The State File Division Problem
The session opens by addressing a fundamental challenge in Terraform infrastructure management: how to properly divide state files as infrastructure scales. When all environments exist in a single monolithic state file, teams face significant risks including unintended changes to production when modifying development resources, extended execution times as API calls multiply, and unclear ownership boundaries when multiple teams manage different resource types. The speaker illustrates how dividing state files by environment (Prod, Stage, Dev) and resource type (network, compute, database) can transform one state file into twelve separate workspaces, improving isolation and team autonomy but introducing new operational complexity.
Terraform Stacks Architecture and Components
Terraform Stacks introduces a new abstraction layer above workspaces to manage multiple state files as a unified deployment unit. The architecture consists of four core elements: Components define infrastructure resources using standard Terraform code wrapped in new component blocks; Deployments specify target environments including AWS accounts, regions, and IAM roles; Orchestration Rules automate approval workflows and plan execution based on environment-specific policies; and Deferred Changes automatically manage dependencies between components by delaying plans when provider configuration depends on outputs from other components. This structure enables teams to deploy multi-account, multi-region infrastructure configurations while maintaining clear dependency relationships and reducing manual coordination overhead.
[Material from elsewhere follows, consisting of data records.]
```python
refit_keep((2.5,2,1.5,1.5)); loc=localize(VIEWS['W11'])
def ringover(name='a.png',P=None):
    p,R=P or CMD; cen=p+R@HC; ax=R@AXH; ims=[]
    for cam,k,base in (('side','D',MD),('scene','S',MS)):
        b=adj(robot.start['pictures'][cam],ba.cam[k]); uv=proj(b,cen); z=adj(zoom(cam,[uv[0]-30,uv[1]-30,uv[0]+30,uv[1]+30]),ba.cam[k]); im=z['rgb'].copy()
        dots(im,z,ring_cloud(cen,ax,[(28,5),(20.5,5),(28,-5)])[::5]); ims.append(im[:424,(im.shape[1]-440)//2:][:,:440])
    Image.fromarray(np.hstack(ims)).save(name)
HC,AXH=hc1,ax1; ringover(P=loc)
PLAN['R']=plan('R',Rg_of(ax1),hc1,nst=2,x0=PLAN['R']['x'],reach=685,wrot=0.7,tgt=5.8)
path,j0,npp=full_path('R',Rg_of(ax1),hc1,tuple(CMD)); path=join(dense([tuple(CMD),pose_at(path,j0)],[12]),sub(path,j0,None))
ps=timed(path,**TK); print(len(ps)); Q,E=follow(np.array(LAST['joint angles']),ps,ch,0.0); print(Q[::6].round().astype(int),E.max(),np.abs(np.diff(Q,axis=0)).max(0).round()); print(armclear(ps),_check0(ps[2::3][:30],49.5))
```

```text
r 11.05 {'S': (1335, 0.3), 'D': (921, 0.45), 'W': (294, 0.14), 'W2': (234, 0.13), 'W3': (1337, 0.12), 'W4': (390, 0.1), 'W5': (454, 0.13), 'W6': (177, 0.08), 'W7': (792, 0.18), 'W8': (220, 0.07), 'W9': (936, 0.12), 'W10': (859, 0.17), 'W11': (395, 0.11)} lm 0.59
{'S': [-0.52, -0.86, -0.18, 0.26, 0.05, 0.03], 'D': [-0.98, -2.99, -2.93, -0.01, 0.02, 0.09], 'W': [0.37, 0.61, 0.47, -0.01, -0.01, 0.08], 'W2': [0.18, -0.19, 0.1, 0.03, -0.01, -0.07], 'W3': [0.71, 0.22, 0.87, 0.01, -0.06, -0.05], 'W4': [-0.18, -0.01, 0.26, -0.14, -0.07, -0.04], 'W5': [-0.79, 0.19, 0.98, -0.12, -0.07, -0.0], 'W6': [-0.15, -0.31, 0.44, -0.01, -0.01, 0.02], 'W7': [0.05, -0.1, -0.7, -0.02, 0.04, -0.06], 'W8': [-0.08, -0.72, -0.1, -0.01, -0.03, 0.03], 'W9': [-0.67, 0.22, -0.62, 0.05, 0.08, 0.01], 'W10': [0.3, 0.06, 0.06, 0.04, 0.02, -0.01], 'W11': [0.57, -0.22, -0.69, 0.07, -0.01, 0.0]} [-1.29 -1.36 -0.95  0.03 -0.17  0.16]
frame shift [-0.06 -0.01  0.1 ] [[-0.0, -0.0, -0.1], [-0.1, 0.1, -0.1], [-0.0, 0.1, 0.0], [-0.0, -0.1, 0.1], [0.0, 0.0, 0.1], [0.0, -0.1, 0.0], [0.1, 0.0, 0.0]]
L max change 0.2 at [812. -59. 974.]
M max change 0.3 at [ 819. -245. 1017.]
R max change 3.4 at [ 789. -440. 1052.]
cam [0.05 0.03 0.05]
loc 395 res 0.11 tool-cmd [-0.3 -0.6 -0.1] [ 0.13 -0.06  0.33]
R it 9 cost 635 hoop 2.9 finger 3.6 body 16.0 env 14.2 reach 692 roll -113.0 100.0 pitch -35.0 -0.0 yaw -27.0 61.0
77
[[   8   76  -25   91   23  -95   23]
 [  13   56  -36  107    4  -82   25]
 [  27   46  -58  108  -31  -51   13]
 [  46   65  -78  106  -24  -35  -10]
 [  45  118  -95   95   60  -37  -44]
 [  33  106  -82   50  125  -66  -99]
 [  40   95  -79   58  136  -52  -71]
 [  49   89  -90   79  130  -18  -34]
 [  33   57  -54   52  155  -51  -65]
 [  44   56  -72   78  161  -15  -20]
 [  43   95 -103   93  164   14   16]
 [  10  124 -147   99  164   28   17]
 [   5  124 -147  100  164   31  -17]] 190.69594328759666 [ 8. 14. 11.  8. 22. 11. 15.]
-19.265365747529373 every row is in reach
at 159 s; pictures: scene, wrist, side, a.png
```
Practical Implementation and Current Limitations
The demonstration walks through deploying API Gateway, Lambda, and S3 resources across multiple AWS accounts and regions using Terraform Stacks. The speaker shows how orchestration rules can automate deployments to development and staging environments while requiring manual approval for production, and how deferred changes handle complex scenarios like deploying Kubernetes manifests that depend on EKS cluster endpoints. Currently in public beta and exclusive to HCP Terraform (not available in the community edition), Stacks has a 500-resource limit across all pricing tiers. HashiCorp has indicated some functionality may eventually be integrated into the community version, though timing remains unspecified.